Prolific Chico Freeman offered another of the scintillating sets that proved whoever the headliners may be, North Sea remains atop the jazz food chain. No frills, just thrills. Freeman arrived with a first rate touring team and they immediately got down to highly satisfying business that inspired a noticeable reaction like the appetizer of a gourmet feast. Varied levels of precision percussion, from pianist Anthoney Wonsey plus Anthony Kerr on vibes and especially drummer Rudy Royston; were nearly worth the price of festival admission alone, expertly grounded by bassist Kenny Davis. With every layer of tenor Freeman laid down, tickets seemed like more and more of a bargain.

Contrary to many of the weekend's largest audiences, most people that got in before the rush didn't depart after a few songs in search of other green pastures.
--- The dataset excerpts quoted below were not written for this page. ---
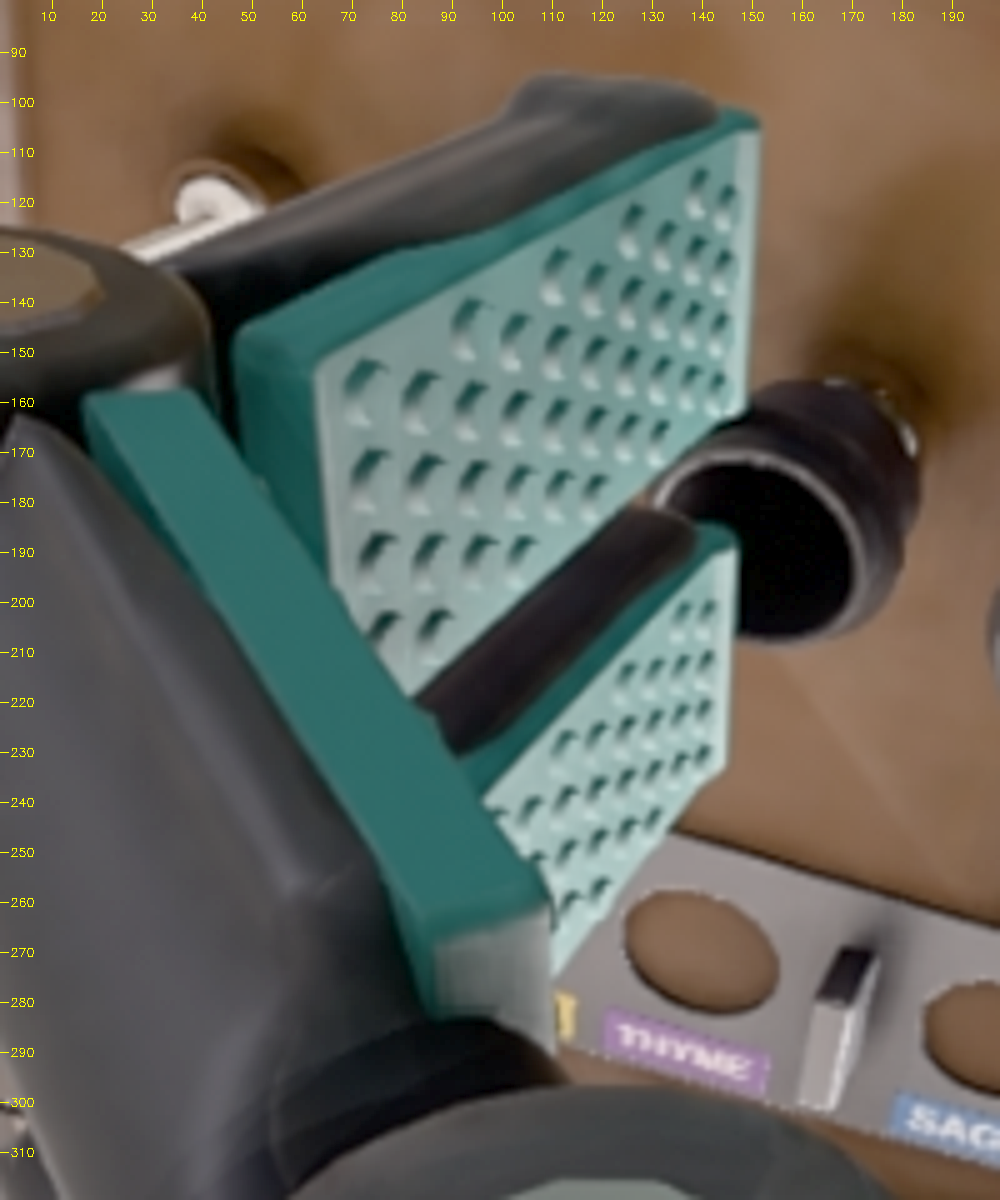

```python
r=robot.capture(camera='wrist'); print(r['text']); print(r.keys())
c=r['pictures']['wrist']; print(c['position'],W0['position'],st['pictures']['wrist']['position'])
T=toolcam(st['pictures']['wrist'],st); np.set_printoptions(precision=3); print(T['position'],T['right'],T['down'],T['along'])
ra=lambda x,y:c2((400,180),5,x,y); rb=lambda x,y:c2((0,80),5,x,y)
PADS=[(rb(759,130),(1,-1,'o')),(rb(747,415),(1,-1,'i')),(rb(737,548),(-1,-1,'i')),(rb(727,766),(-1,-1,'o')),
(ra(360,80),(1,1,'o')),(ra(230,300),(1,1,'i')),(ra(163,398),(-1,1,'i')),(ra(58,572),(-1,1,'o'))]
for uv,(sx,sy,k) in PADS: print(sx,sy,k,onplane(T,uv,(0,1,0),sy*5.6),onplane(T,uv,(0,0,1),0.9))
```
The result was a line that kept growing, like the cheers from the crowd and the forces of Freeman's set which included a riveting rendition of McCoy Tyner's "African Village." It was nice to see an elder, relatively unheralded jazz statesman like Freeman get the full house of enthusiastic accolades he deserved.

The only limitations at NSJ are an unavoidable lack of time and space. This year there were typical quandaries involving stellar attractions during identical time slots. Pharoah Sanders, Earth, Wind & Fire, or Sons of Kemet? The depth of daily programming means decisions, decisions and luxury problems. In fact, whatever the choice; one way or another, luxury listening remains the theme song of North Sea Jazz.